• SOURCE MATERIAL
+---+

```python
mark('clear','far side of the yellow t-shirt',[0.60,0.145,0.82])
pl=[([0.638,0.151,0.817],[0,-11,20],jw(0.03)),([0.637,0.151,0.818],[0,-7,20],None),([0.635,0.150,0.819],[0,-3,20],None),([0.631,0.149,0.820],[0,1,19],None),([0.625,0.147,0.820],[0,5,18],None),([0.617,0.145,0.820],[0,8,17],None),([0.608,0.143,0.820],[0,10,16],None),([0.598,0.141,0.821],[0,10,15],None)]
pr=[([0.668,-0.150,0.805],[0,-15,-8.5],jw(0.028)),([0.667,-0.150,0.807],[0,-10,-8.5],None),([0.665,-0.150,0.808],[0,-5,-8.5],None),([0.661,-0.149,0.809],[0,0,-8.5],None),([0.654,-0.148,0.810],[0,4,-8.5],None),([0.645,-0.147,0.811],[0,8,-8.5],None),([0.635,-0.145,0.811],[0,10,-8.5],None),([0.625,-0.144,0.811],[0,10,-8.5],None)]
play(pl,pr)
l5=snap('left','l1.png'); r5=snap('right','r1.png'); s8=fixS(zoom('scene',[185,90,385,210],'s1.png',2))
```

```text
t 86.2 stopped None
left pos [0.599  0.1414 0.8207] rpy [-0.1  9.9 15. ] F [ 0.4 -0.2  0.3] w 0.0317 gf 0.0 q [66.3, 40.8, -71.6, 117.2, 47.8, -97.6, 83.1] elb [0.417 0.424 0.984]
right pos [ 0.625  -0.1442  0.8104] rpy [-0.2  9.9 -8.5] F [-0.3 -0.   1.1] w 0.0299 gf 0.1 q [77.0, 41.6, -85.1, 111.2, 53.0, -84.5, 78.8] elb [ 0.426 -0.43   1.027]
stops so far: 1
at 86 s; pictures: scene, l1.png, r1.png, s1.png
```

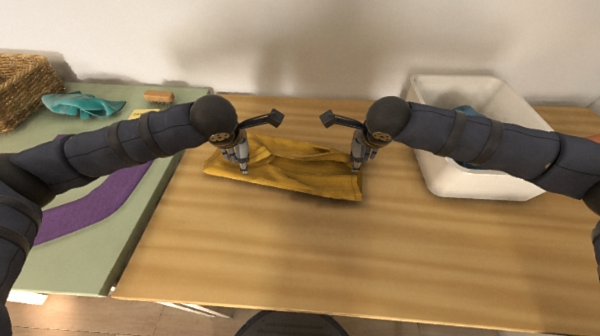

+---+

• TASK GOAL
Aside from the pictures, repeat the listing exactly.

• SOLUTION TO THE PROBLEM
```python
mark('clear','far side of the yellow t-shirt',[0.60,0.145,0.82])
pl=[([0.638,0.151,0.817],[0,-11,20],jw(0.03)),([0.637,0.151,0.818],[0,-7,20],None),([0.635,0.150,0.819],[0,-3,20],None),([0.631,0.149,0.820],[0,1,19],None),([0.625,0.147,0.820],[0,5,18],None),([0.617,0.145,0.820],[0,8,17],None),([0.608,0.143,0.820],[0,10,16],None),([0.598,0.141,0.821],[0,10,15],None)]
pr=[([0.668,-0.150,0.805],[0,-15,-8.5],jw(0.028)),([0.667,-0.150,0.807],[0,-10,-8.5],None),([0.665,-0.150,0.808],[0,-5,-8.5],None),([0.661,-0.149,0.809],[0,0,-8.5],None),([0.654,-0.148,0.810],[0,4,-8.5],None),([0.645,-0.147,0.811],[0,8,-8.5],None),([0.635,-0.145,0.811],[0,10,-8.5],None),([0.625,-0.144,0.811],[0,10,-8.5],None)]
play(pl,pr)
l5=snap('left','l1.png'); r5=snap('right','r1.png'); s8=fixS(zoom('scene',[185,90,385,210],'s1.png',2))
```

```text
t 86.2 stopped None
left pos [0.599  0.1414 0.8207] rpy [-0.1  9.9 15. ] F [ 0.4 -0.2  0.3] w 0.0317 gf 0.0 q [66.3, 40.8, -71.6, 117.2, 47.8, -97.6, 83.1] elb [0.417 0.424 0.984]
right pos [ 0.625  -0.1442  0.8104] rpy [-0.2  9.9 -8.5] F [-0.3 -0.   1.1] w 0.0299 gf 0.1 q [77.0, 41.6, -85.1, 111.2, 53.0, -84.5, 78.8] elb [ 0.426 -0.43   1.027]
stops so far: 1
at 86 s; pictures: scene, l1.png, r1.png, s1.png
```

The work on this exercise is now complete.